Michael Meeks

Personal information
- Born: February 23, 1972 (age 54) Kingston, Jamaica
- Nationality: Canadian / German
- Listed height: 6 ft 10 in (2.08 m)

Career information
- High school: Cardinal Leger Secondary School (Brampton, Ontario)
- College: Canisius (1992–1996)
- NBA draft: 1996: undrafted
- Playing career: 1996–2011
- Position: Power forward / center

Career history

Playing
- 1996–1997: Darüşşafaka
- 1997–1998: Brandt Hagen
- 1998–2000: Besançon
- 2000–2001: UNICS Kazan
- 2001–2002: Fabriano Basket
- 2002–2004: Zadar
- 2004: Central Dawgs
- 2004–2005: Viola Reggio Calabria
- 2005–2006: Telekom Baskets Bonn
- 2006–2007: ČEZ Nymburk
- 2007–2009: Euphony Bree
- 2009–2011: BG Göttingen

Coaching
- 2011–2012: BG Göttingen
- 2012–2014: S.Oliver Baskets (assistant)

= Michael Meeks (basketball) =

Canadian basketball player (born 1972)

Michael Meeks (born February 23, 1972) is a Canadian former professional basketball player. He is a former member of the Canadian men's national basketball team and is currently working for Canada Basketball.

== College career ==
A 6'9", 235 lb. centre-power forward, Meeks led Canisius College in his senior year in 1996 to the school's only NCAA Tournament appearance since the mid-1950s. They lost badly in the first round, however, to the Utah Utes. He finished his four-year career as the school's second all-time scorer and rebounder and was inducted in the Hall of Fame in January 2007.

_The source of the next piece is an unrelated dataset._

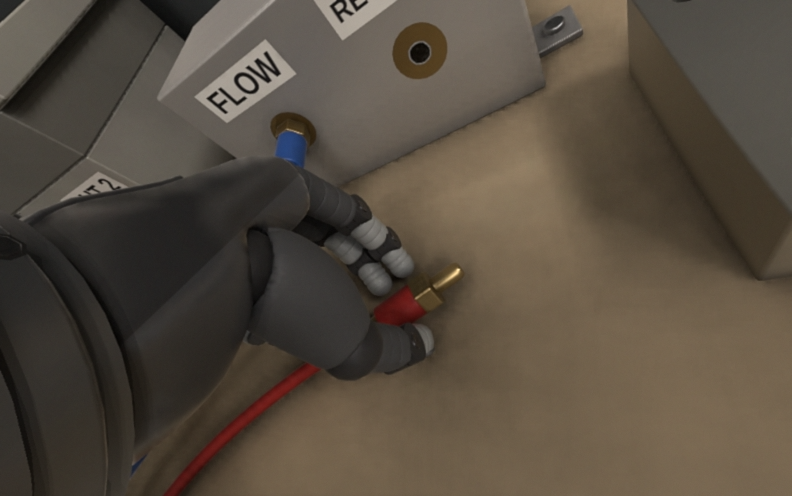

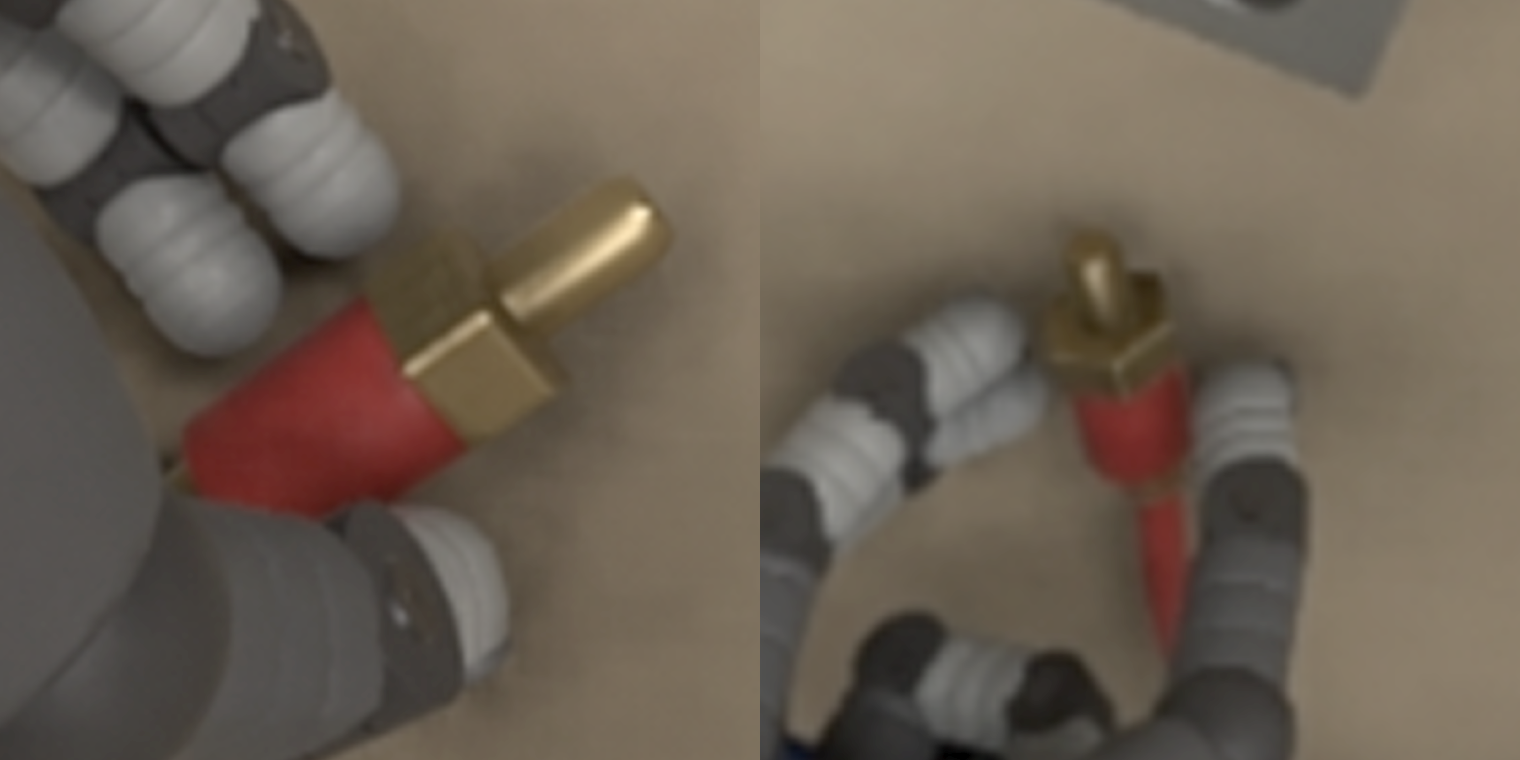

== National team career ==
Meeks played for Canada in the 2000 Summer Olympics and was central to the team winning their preliminary round group leading the team in scoring. (They lost in the quarter-finals however and finished 7th.) He also competed in two world championships, 1998 and 2002.

== Personal ==
Meeks is a dual citizen, having acquired German citizenship whilst playing there. He is a native of Brampton, Ontario, having settled there as a youth after immigrating to Canada from Jamaica.

After returning to Canada, he was named manager of youth player development at Canada Basketball in 2015.